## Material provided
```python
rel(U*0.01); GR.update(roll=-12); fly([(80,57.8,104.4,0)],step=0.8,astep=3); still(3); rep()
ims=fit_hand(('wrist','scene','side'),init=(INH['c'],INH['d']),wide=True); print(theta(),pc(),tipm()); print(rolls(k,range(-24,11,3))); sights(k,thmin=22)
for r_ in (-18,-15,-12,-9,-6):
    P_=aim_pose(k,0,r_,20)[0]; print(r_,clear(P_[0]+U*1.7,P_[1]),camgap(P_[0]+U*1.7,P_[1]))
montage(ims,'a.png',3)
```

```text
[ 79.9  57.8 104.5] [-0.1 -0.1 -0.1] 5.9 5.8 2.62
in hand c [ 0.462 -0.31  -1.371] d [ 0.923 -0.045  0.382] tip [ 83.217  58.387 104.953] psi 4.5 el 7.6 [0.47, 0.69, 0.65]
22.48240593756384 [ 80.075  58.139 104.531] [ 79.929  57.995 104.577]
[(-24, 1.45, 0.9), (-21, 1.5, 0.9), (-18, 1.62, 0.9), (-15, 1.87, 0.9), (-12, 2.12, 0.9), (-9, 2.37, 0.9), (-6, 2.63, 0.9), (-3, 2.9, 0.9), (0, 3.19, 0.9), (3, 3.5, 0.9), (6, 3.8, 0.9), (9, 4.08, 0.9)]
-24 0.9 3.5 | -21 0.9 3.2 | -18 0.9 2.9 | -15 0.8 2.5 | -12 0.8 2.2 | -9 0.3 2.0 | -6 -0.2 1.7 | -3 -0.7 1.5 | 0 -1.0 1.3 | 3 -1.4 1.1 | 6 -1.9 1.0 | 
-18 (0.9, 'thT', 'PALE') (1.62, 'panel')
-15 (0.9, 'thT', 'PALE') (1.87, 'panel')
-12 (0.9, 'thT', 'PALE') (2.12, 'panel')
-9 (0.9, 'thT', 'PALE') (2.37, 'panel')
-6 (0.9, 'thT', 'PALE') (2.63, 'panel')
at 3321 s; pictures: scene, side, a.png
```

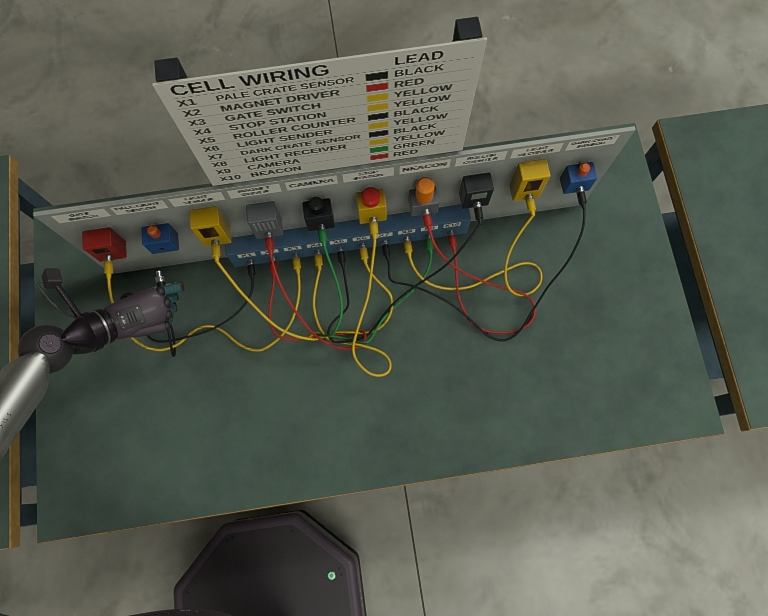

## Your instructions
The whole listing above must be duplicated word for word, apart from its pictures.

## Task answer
```python
rel(U*0.01); GR.update(roll=-12); fly([(80,57.8,104.4,0)],step=0.8,astep=3); still(3); rep()
ims=fit_hand(('wrist','scene','side'),init=(INH['c'],INH['d']),wide=True); print(theta(),pc(),tipm()); print(rolls(k,range(-24,11,3))); sights(k,thmin=22)
for r_ in (-18,-15,-12,-9,-6):
    P_=aim_pose(k,0,r_,20)[0]; print(r_,clear(P_[0]+U*1.7,P_[1]),camgap(P_[0]+U*1.7,P_[1]))
montage(ims,'a.png',3)
```

```text
[ 79.9  57.8 104.5] [-0.1 -0.1 -0.1] 5.9 5.8 2.62
in hand c [ 0.462 -0.31  -1.371] d [ 0.923 -0.045  0.382] tip [ 83.217  58.387 104.953] psi 4.5 el 7.6 [0.47, 0.69, 0.65]
22.48240593756384 [ 80.075  58.139 104.531] [ 79.929  57.995 104.577]
[(-24, 1.45, 0.9), (-21, 1.5, 0.9), (-18, 1.62, 0.9), (-15, 1.87, 0.9), (-12, 2.12, 0.9), (-9, 2.37, 0.9), (-6, 2.63, 0.9), (-3, 2.9, 0.9), (0, 3.19, 0.9), (3, 3.5, 0.9), (6, 3.8, 0.9), (9, 4.08, 0.9)]
-24 0.9 3.5 | -21 0.9 3.2 | -18 0.9 2.9 | -15 0.8 2.5 | -12 0.8 2.2 | -9 0.3 2.0 | -6 -0.2 1.7 | -3 -0.7 1.5 | 0 -1.0 1.3 | 3 -1.4 1.1 | 6 -1.9 1.0 | 
-18 (0.9, 'thT', 'PALE') (1.62, 'panel')
-15 (0.9, 'thT', 'PALE') (1.87, 'panel')
-12 (0.9, 'thT', 'PALE') (2.12, 'panel')
-9 (0.9, 'thT', 'PALE') (2.37, 'panel')
-6 (0.9, 'thT', 'PALE') (2.63, 'panel')
at 3321 s; pictures: scene, side, a.png
```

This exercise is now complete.